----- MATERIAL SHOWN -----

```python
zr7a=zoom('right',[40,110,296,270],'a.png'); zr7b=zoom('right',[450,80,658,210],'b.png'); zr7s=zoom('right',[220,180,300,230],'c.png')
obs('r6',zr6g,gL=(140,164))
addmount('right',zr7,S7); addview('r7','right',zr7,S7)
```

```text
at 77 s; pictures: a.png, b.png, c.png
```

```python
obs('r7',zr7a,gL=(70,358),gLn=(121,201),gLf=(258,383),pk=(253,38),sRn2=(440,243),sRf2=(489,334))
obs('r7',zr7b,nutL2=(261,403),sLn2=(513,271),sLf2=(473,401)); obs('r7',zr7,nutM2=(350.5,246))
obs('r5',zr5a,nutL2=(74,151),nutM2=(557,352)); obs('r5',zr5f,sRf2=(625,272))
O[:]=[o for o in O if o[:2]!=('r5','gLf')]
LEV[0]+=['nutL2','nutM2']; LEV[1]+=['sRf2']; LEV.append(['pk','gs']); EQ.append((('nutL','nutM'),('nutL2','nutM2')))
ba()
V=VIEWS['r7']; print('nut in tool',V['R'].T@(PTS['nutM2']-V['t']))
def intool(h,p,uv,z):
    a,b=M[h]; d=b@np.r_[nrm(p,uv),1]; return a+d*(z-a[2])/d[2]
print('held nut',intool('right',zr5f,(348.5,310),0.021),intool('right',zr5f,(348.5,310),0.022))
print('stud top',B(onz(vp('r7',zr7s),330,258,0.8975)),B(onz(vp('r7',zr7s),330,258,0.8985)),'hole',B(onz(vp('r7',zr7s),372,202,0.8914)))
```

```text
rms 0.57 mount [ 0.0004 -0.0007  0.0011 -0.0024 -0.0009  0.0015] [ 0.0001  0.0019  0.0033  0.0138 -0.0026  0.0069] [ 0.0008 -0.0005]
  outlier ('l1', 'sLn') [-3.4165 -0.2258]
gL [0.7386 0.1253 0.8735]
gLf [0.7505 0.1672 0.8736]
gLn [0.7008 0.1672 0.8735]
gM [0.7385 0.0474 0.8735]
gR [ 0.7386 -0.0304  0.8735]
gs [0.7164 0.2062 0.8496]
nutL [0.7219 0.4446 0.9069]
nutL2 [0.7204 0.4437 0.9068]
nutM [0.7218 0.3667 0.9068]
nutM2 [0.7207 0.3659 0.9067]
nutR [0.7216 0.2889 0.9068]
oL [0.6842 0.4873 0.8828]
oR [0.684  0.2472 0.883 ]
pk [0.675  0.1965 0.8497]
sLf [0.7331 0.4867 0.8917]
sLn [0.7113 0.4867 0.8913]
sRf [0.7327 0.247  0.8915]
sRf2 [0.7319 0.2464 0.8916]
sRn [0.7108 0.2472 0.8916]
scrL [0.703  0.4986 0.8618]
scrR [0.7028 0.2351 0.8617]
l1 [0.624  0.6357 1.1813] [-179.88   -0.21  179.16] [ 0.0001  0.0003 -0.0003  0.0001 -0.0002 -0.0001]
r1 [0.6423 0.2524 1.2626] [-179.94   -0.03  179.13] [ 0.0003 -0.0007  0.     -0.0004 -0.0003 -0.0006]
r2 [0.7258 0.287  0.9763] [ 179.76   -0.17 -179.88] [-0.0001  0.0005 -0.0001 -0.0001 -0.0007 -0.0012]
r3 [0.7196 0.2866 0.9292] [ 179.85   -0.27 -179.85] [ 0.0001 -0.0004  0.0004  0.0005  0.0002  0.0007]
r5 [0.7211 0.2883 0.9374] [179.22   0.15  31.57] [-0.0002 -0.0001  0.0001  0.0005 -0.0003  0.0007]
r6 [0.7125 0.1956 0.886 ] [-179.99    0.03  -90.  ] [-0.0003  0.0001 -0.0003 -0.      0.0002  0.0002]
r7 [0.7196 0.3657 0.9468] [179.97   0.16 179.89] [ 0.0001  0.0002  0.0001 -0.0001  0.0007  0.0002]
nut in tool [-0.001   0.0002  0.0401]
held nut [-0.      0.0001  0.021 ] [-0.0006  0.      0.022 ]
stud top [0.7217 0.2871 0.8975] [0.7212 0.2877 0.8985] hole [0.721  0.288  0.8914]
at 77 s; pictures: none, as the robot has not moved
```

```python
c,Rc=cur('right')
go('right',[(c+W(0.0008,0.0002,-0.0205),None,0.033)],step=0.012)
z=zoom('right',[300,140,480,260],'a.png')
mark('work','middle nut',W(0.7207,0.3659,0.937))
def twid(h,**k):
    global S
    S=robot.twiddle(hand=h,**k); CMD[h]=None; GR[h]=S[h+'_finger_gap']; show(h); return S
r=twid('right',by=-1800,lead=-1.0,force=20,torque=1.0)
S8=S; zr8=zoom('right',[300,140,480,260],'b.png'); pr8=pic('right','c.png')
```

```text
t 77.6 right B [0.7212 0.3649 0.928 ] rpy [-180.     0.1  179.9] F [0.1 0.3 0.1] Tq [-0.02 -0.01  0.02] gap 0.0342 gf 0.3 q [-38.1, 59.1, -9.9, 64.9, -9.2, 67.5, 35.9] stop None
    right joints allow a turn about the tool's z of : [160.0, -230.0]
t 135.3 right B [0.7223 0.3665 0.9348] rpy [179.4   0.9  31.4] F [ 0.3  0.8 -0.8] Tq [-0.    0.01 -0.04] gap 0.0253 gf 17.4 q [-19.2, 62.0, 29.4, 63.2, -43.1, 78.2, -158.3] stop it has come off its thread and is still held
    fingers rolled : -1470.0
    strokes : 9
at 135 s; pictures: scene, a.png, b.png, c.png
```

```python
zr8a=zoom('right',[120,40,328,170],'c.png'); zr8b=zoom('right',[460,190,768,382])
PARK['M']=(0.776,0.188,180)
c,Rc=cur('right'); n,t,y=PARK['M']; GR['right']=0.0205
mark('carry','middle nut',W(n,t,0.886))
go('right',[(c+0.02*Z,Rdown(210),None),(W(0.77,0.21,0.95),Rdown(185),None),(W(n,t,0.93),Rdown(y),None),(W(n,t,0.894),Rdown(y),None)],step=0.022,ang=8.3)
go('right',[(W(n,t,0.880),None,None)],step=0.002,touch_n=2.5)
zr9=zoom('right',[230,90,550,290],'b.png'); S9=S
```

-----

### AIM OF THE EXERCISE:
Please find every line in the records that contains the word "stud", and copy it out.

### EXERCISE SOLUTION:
print('stud top',B(onz(vp('r7',zr7s),330,258,0.8975)),B(onz(vp('r7',zr7s),330,258,0.8985)),'hole',B(onz(vp('r7',zr7s),372,202,0.8914)))
stud top [0.7217 0.2871 0.8975] [0.7212 0.2877 0.8985] hole [0.721  0.288  0.8914]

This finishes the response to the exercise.